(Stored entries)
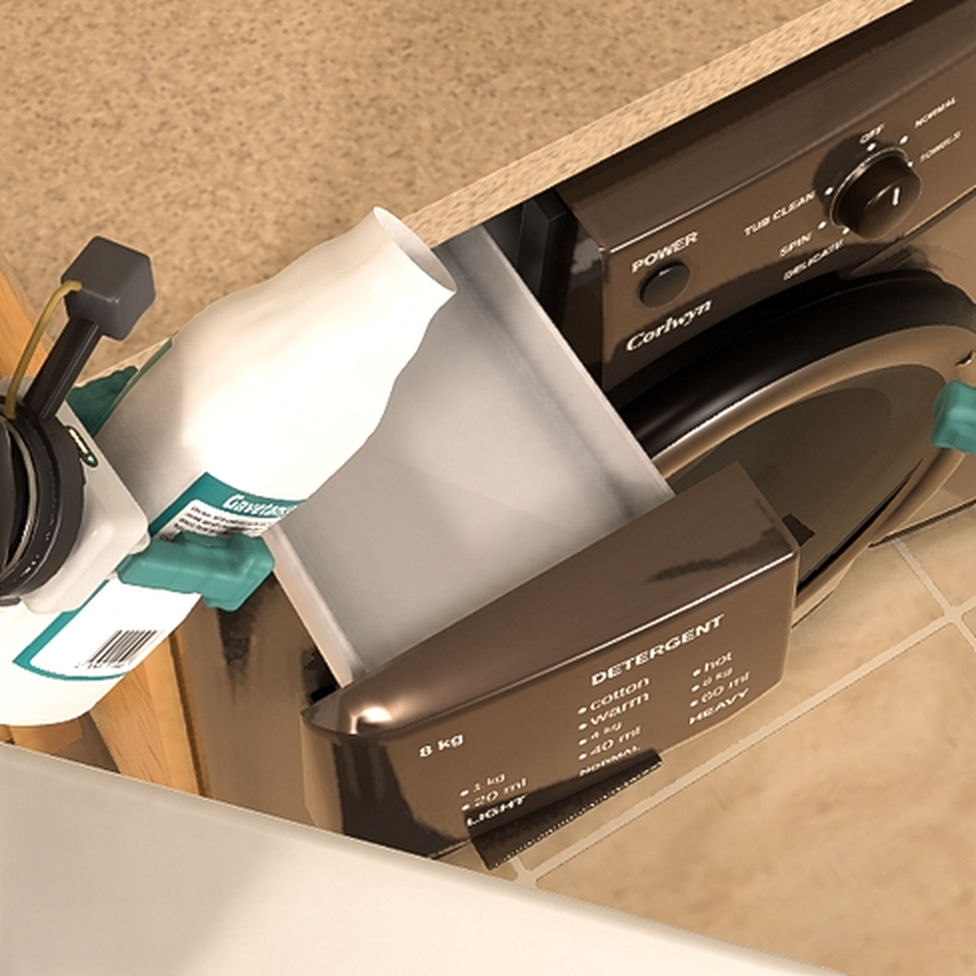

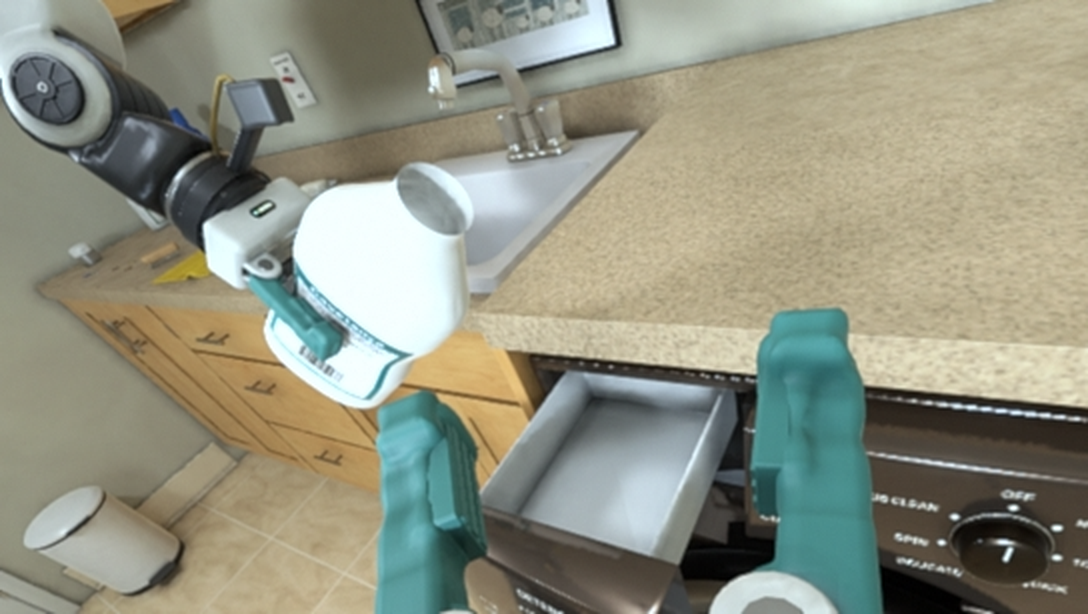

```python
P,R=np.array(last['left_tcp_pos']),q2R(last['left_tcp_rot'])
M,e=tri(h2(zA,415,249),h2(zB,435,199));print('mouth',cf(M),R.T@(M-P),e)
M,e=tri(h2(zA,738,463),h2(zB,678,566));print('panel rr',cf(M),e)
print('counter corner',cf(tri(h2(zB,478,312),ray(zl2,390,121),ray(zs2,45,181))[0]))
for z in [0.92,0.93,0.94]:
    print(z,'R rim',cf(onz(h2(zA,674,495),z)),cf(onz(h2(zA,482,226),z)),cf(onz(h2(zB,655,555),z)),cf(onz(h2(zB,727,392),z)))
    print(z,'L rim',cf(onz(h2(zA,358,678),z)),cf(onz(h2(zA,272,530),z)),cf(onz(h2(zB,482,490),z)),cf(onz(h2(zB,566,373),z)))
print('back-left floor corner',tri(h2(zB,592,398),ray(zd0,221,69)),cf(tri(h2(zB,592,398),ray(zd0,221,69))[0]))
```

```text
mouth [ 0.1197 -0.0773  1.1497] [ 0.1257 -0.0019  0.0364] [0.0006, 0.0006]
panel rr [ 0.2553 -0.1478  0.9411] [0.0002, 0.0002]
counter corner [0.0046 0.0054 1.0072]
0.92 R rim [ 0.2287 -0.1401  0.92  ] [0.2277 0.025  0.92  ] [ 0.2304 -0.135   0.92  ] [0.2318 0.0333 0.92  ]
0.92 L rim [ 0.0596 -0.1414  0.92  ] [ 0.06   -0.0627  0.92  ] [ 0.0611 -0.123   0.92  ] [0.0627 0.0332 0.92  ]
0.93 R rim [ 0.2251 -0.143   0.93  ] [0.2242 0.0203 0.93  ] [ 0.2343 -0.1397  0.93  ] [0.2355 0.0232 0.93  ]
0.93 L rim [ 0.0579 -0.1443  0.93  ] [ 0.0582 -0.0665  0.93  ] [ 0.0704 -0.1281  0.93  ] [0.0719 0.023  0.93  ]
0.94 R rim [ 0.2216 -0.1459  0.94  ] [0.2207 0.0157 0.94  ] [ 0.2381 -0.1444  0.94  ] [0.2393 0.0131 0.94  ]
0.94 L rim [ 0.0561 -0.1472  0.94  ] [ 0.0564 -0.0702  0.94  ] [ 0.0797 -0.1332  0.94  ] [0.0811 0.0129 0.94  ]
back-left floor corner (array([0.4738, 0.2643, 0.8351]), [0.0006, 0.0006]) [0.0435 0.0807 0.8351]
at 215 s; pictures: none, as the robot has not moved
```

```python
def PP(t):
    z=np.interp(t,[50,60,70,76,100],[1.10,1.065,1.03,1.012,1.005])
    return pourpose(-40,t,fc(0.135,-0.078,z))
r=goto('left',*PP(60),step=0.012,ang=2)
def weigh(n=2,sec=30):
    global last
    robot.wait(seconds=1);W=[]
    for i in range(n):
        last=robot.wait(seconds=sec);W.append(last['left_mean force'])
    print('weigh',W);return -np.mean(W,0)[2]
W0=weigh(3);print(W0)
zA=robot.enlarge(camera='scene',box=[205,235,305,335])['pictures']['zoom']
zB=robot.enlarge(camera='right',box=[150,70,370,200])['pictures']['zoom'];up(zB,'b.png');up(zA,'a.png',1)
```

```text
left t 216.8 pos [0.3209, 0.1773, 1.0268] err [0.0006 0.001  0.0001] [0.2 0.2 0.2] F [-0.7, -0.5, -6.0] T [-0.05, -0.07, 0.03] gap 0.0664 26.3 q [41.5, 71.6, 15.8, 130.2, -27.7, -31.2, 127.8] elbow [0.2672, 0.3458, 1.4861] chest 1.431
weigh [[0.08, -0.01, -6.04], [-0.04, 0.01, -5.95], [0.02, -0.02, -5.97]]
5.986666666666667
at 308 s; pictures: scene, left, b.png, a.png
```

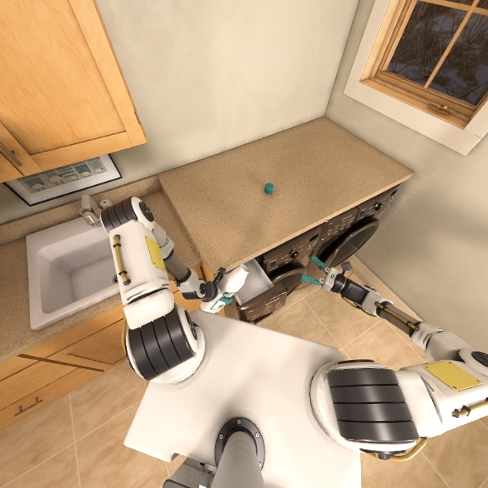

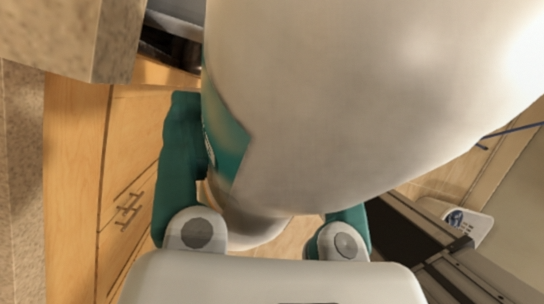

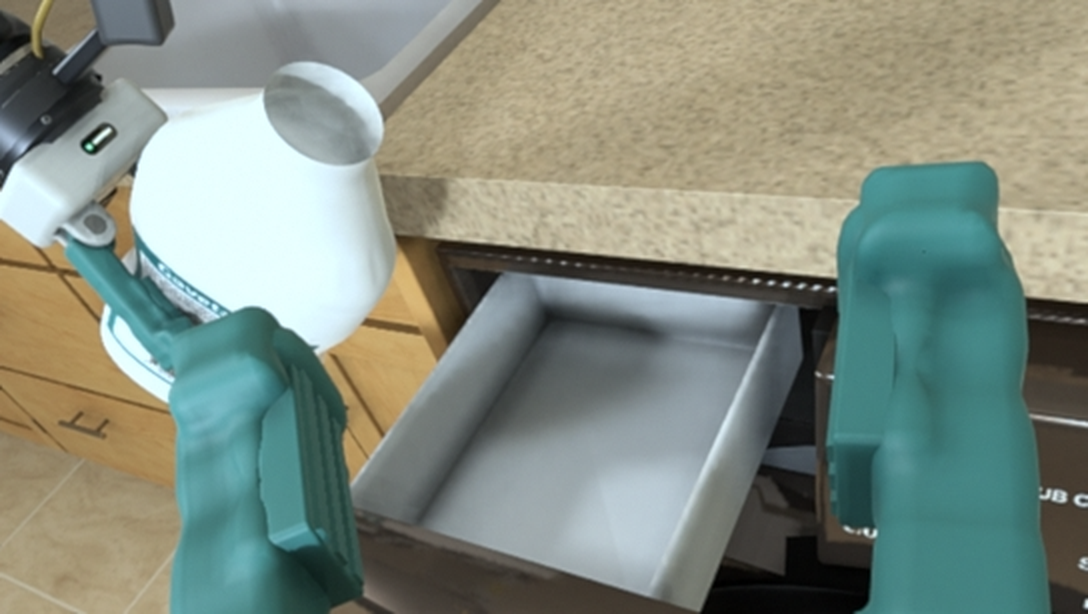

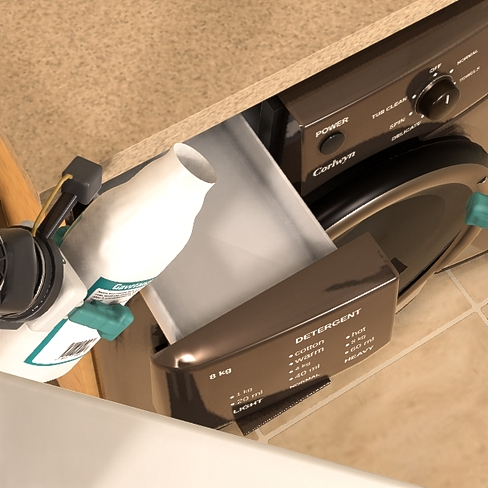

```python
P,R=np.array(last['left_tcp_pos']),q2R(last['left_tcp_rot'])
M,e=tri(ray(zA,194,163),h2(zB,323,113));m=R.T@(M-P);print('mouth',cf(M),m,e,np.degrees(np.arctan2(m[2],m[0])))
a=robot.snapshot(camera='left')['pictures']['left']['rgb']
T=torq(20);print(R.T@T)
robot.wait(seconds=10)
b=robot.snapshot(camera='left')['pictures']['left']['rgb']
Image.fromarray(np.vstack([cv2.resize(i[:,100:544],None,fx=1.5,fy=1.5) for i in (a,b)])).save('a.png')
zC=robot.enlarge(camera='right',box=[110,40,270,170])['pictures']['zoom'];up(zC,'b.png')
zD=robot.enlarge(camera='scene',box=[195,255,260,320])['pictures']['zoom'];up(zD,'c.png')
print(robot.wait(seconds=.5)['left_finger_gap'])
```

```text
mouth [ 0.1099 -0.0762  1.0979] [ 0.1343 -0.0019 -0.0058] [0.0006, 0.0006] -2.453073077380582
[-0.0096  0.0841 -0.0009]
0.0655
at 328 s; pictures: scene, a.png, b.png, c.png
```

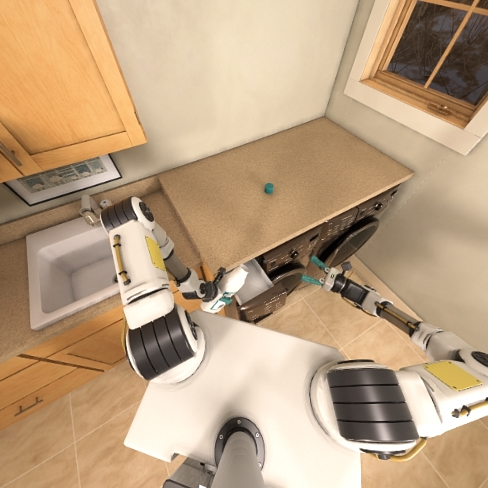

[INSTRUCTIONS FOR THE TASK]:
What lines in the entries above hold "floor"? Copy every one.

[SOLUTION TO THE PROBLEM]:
print('back-left floor corner',tri(h2(zB,592,398),ray(zd0,221,69)),cf(tri(h2(zB,592,398),ray(zd0,221,69))[0]))
back-left floor corner (array([0.4738, 0.2643, 0.8351]), [0.0006, 0.0006]) [0.0435 0.0807 0.8351]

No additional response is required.